Invoking the Liberation adds meaning to the mutiny. But there is also a less heroic interpretation, that there was no plot, foreign or domestic. The mutineers simply wanted what every Bangladeshi wants: a bigger share of scant and dwindling national resources and a sense of dignity.

The massacre was unconscionable, but the motives behind it are easy to understand. There are violent protests every day across Bangladesh, by farmers, taxi drivers, dockworkers. What if ordinary Bangladeshis, like the BDR mutineers, had access to assault rifles, grenades, mortars? What happens when climate change makes these people ever more desperate?

AMID the squalor and madness, it is easy to forget that Bangladesh’s economy has actually grown in recent years. Clothing exports have doubled since 2004, while annual remittances by Bangladeshis working overseas have tripled. The World Bank claims that 6 million people were “lifted out of poverty” between 2000 and 2005.

Global recession now imperils these modest economic gains. Climate change could wipe out them out entirely, along with decades of development work in Bangladesh and other poor countries worldwide.

Oxfam estimates that the developing world will need $50 billion annually to adapt to climate change. This does not include humanitarian assistance, which Oxfam and others want to see tripled to at least $42 billion annually. Even this might not be enough.

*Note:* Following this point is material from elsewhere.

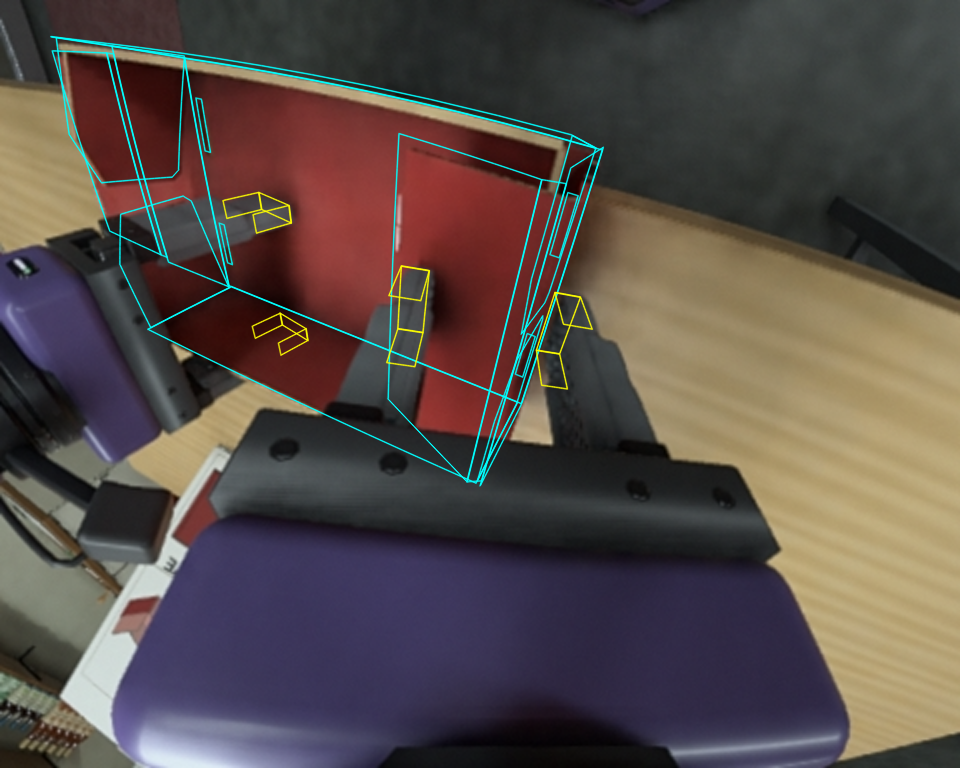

By 2050, there will likely be 200 million climate refugees, according to the International Organization for Migration in Geneva, citing research by Oxford University. Oxfam, among others, it alarmed by the nearer term. It warns: “The predicted scale of humanitarian need by 2015 could completely overwhelm current capacity to respond to emergencies – unless the world acknowledges and responds to the growing threat.”

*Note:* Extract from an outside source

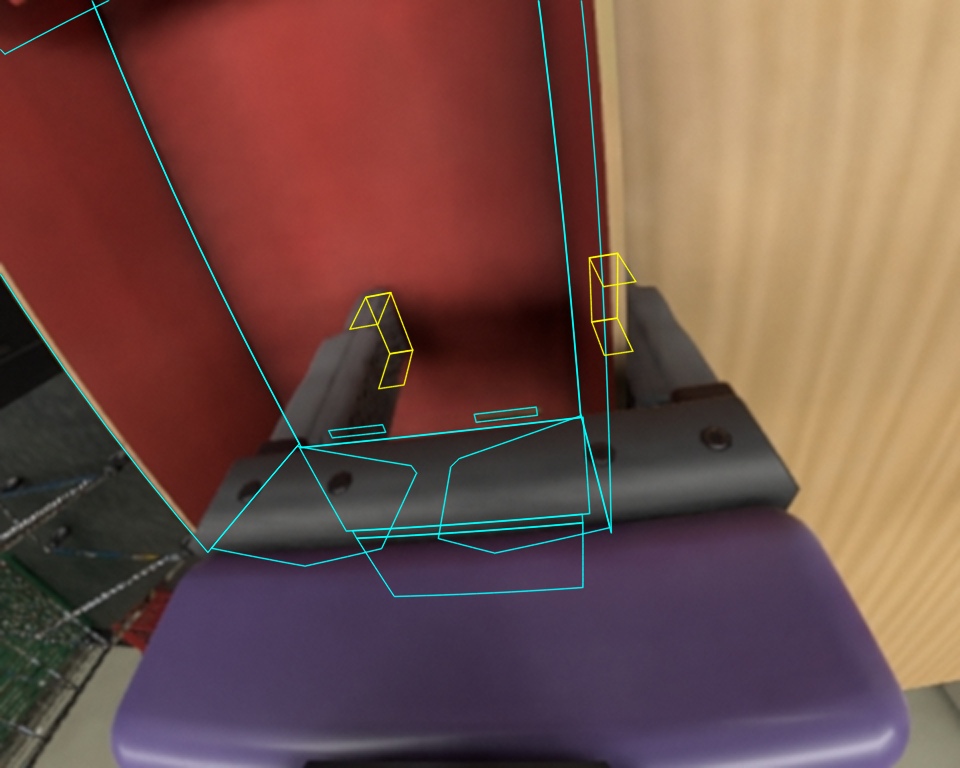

So will it? Some signs are discouraging. Americans questioned in a January survey by the Pew Research Center put global warming at the bottom of a list of 20 priorities. The top three were the economy, jobs and terrorism. “Helping the poor” was ranked 11th. Tackling “moral decline” was 13th. Climate change was a distraction, viewed as a marginal issue related to either the environment (rainforests, polar bears) or foreign policy (oil, China) and not for what it really is: a matter of human survival.

Bangladeshis will be among the first to be affected by the decisions made, or not, at the United Nations climate change conference in Copenhagen in December. Rich countries are the least affected by a problem they have done the most to cause. But the Global Humanitarian Forum, run by former U.N. Secretary-General Kofi Annan, calculates they have pledged only $400 million to help poor countries adapt. This, its report notes, is less than the German state of Baden-Württemberg plans to spend on strengthening its flood defenses. California projects $14 billion in costs to shore up its own coastline. Upgrading the Thames Flood Barrier is expected to require $42 billion.

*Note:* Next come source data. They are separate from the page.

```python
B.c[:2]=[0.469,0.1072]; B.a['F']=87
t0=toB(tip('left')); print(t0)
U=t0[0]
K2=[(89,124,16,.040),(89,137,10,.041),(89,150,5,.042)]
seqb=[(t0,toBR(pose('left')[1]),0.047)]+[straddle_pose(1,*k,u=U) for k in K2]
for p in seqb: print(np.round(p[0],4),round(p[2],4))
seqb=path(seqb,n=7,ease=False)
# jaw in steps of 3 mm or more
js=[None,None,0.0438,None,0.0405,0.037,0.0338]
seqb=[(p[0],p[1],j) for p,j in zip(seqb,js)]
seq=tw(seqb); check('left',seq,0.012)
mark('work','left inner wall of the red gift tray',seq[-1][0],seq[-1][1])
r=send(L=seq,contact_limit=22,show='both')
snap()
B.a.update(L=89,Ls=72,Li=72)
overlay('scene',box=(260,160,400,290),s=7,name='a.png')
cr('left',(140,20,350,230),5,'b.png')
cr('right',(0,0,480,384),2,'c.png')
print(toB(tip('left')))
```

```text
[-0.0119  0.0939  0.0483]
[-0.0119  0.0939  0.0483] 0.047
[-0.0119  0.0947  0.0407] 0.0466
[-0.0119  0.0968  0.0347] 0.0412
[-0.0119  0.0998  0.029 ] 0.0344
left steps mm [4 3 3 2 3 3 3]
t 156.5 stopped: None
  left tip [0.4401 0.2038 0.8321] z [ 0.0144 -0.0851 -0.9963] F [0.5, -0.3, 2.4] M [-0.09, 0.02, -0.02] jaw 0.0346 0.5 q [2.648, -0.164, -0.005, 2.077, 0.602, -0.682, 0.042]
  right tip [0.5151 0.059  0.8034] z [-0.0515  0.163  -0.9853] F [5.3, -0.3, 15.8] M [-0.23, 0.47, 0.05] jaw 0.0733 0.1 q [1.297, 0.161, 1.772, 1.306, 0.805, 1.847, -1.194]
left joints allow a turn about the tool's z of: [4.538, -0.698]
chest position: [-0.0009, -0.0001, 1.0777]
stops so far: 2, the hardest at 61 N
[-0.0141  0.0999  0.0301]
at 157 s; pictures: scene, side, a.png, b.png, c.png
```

Will Bangladesh become what Saleemul Huq and others hope: a laboratory for adaptation, a global cause? Or will it be a wretched sideshow to the industrialized world’s struggle to protect its own cities, crops, and coastlines? The answer will provide a measure of the rich world’s conscience. Major polluters have a “great responsibility” to protect the world’s poorest, IPCC chairman Rajendra Pachauri wrote recently. Countries such as Bangladesh are “a warning signal of the greater suffering that lies in store for the rest of us if we fail to tackle climate change together.”

BEFORE leaving Bangladesh, I walk across one of its largest rivers. We are in the parched west, in the old town of Rajshahi. It is on the banks of the Padma, or rather was before the Farakka Barrage. During the dry season, the Padma is a puddle, a strip of water glimpsed beyond a vast riverbed of dunes.

I set out towards the water. It is late afternoon. This is Bangladesh, so even here, where the mighty Padma once flowed, there are crowds of people – strolling families, courting couples, boys playing cricket. I try to imagine millions of refugees one day taking this same route to escape hunger, thirst, and disease. But that’s impossible.

The air is cool and scented with ripening paddy. It is easy to forget that we are all strolling across the scene of an environmental catastrophe. It is easy to get distracted.